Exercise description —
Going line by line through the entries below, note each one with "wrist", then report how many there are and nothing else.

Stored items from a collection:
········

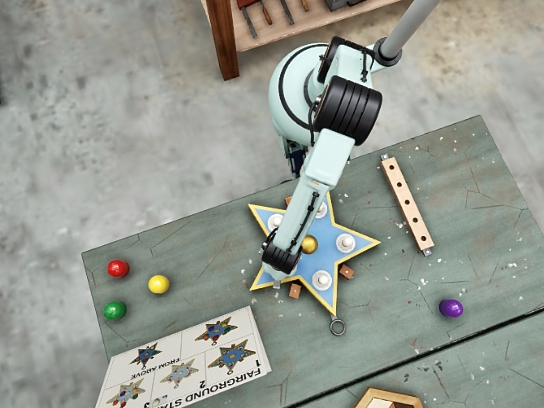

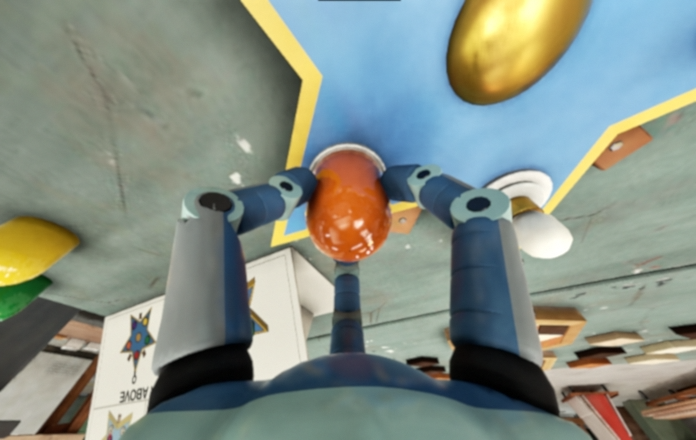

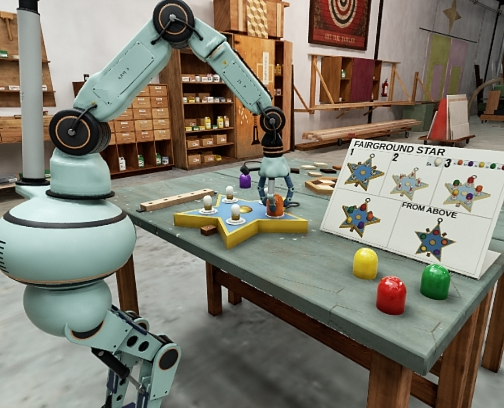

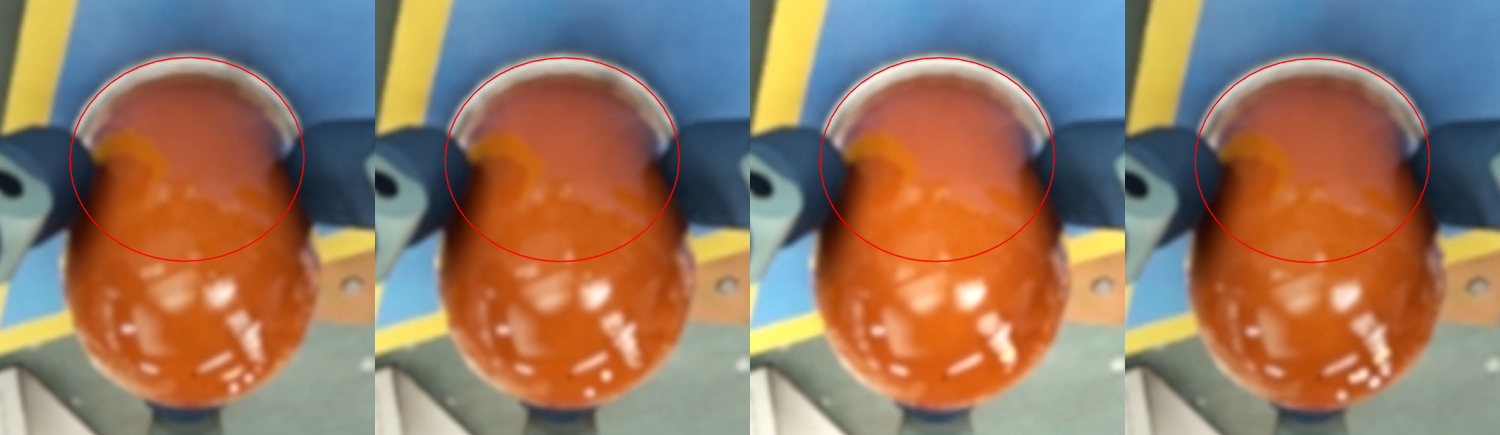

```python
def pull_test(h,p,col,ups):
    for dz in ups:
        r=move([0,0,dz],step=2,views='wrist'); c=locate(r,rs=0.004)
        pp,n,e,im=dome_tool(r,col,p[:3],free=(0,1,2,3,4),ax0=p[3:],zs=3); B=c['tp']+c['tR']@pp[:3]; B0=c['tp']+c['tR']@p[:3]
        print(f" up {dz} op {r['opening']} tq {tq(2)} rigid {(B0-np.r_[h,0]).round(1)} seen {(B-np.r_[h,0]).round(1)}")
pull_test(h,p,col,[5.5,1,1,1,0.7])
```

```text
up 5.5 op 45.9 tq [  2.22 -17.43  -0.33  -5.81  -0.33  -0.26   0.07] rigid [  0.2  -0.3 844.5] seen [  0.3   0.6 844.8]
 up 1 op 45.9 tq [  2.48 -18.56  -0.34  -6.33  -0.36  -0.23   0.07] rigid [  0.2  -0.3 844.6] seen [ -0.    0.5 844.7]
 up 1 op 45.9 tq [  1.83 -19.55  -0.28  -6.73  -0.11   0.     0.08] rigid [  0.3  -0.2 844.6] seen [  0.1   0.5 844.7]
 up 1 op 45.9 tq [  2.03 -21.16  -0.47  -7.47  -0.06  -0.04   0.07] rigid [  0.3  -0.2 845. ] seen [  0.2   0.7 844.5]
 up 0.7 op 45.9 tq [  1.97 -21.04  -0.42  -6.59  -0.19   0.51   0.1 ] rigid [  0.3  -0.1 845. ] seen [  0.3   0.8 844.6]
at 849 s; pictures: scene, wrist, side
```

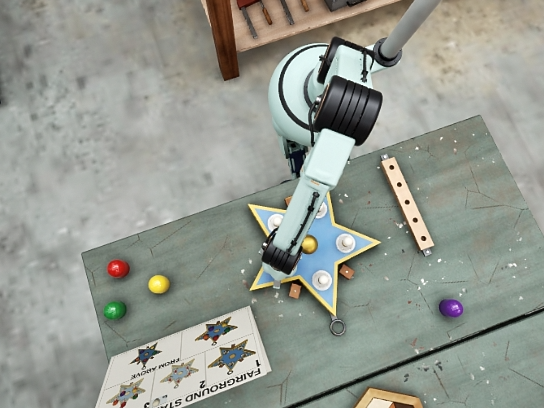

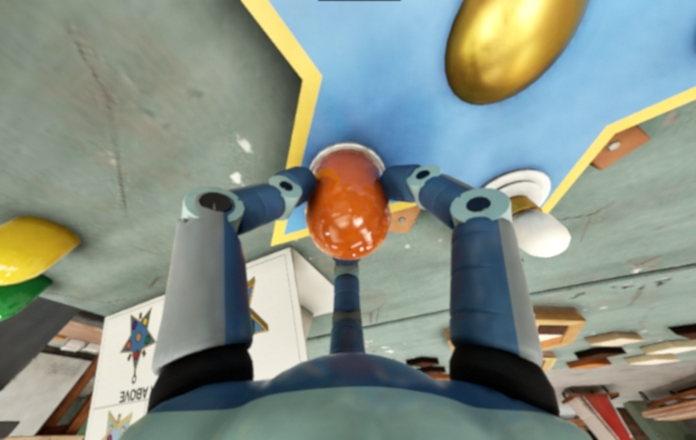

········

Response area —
2